Monday, July 20, 2009

Miguel Street

"Like the great masters of the past, V.S. Naipaul tells stories which show us ourselves and the reality we live in. His use of language is as precise as it is beautiful. Simple, strong words, with which to express the humanity of all of us." David Pryce-Jones
Recently I was telling a colleague of mine that I still remember stories from Response, a collection of short stories written by such West Indian greats as Merle Hodge and Michael Anthony. That's how she came to tell me that she still remembers stories from Miguel Street, Naipaul's third work of fiction. These are books we read in grade nine, need I tell you, a long time ago. I had read stories from Miguel Street but never the whole collection, and now my curiousity was piqued.

Now reading from the perspective of an old goat who has seen and done quite a bit is somewhat different from reading as a fourteen year old on the cusp of adulthood, so Miguel Street won't be etched in my mind the way Response is.

But it is a memorable read nonetheless. It is a collection of short stories but it resembles a novel, being unified by the same narrator, same characters and the same location. So each chapter is really a biography of one or another of the flawed, stroke, ordinary people who live on Miguel Street. I say biography because although the stories are no more than ten or so pages long, and center around everyday events in the characters' lives, one still walks away with the sense of being told what drives that person's life.

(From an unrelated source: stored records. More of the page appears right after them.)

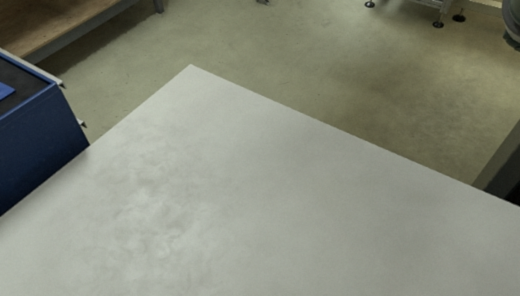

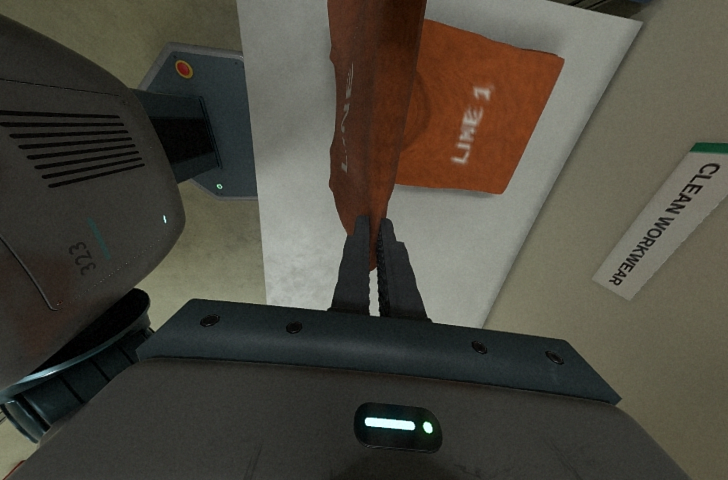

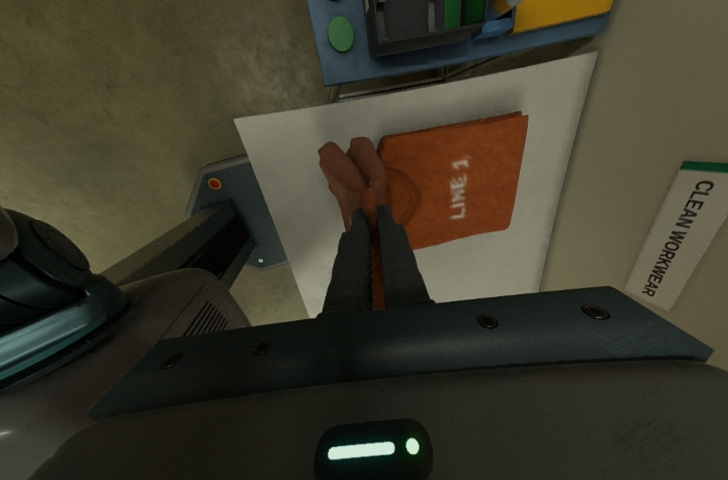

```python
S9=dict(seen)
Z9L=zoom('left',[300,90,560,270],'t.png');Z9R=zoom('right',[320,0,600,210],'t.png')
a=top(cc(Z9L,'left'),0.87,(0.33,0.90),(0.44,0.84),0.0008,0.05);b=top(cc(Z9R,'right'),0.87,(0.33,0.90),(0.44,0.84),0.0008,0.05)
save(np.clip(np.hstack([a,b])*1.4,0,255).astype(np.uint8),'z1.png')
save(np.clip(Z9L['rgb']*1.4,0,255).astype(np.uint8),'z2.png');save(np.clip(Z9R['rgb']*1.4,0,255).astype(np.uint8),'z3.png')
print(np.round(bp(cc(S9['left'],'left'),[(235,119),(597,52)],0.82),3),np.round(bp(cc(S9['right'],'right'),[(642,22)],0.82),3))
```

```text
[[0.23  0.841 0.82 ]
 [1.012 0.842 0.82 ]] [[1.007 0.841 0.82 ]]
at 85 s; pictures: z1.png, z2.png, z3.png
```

I absolutely enjoyed reading the Trini dialect, and fancied that my attempt at producing the accent was authentic. The second World War as backdrop provides interesting insights into how the world scene can affect us, the little dots on the map. There is plenty from the landscape of West Indian life in general and Trinidadian life in particular, with treats from cricket, popular calypsoes at the time and much more.

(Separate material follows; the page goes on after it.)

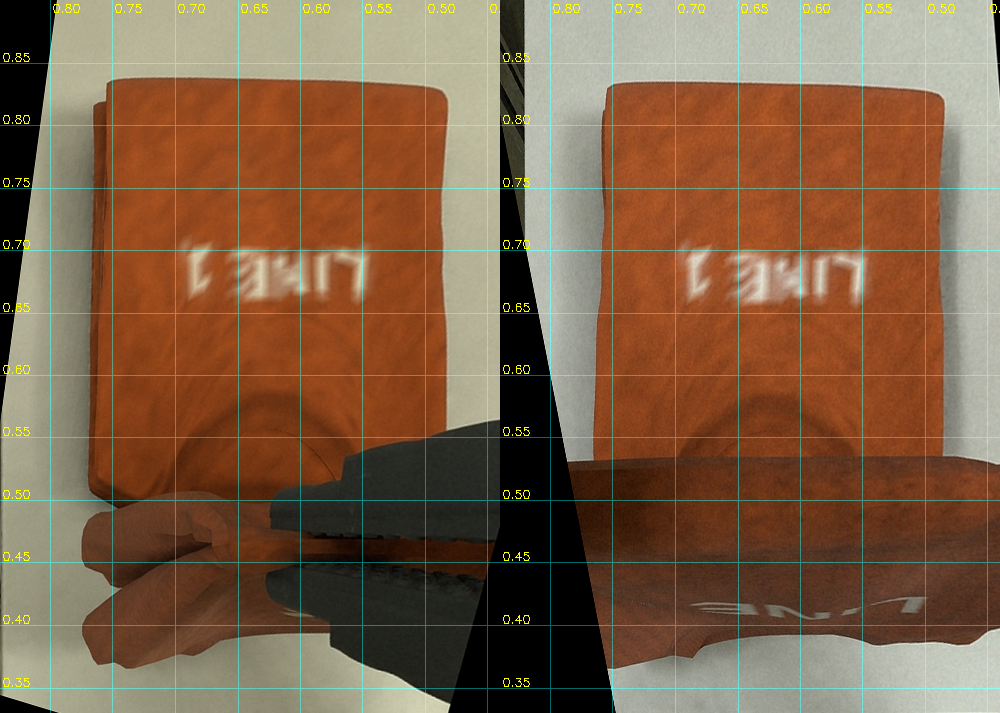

"[Naipaul] just annoys me so much... I think probably the only people who'll say good things about him are Western people, right- wing people." Jamaica Kincaid
It seemed to me that most of the men in Miguel Street are dysfuntional; they beat their wives- or are beaten by their wives, or they live in some concocted version of reality, or have some sad notion of masculinity, or are puny in some way or other. Two women get a story all to themselves. One has eight children each for different men, that's the only way she could remain in control of her life, yet she regrets the path of her life for she drives her teenage daughtor who becomes pregnant to suicide (so it looks to me). The other woman runs off with a pitiful loser who beats her to a pulp before she eventually goes back to lounging on her doctor husband's lawn in her short shorts.
A condescending treatment of his own? Or the truth about people in general?
I found Miguel Street a whole lot easier to read than A House for Mr. Biswas. I never read Mimic Men but it is highly recommended by my father, so it's on my list of to read. V.S Naipaul, the author of Miguel Street and fourteen other works of fiction as well as several works of nonfiction is the 2001 Nobel laureate for literature.

2 comments:

Daisy Soap Girl said...

These are very interesting and will be on my list for reading. I hope I can find them here.

Jdid said...

I had an aversion to Naipaul cause Biswas was one of the books they foisted on us for CXC and me and a buddy of mine tried to read it the summer before 5th form even though the teachers ended up not using it at all. Never finished it anyways.

But Miguel Street I just love that book. The thing is I know Trini people who absolutely dislike it cause they say its as usual Biswas dissing Trini and Caribbean people by poking fun at the characters in Miguel Street. I sorta feel what they saying but at the same time I think its hilarious.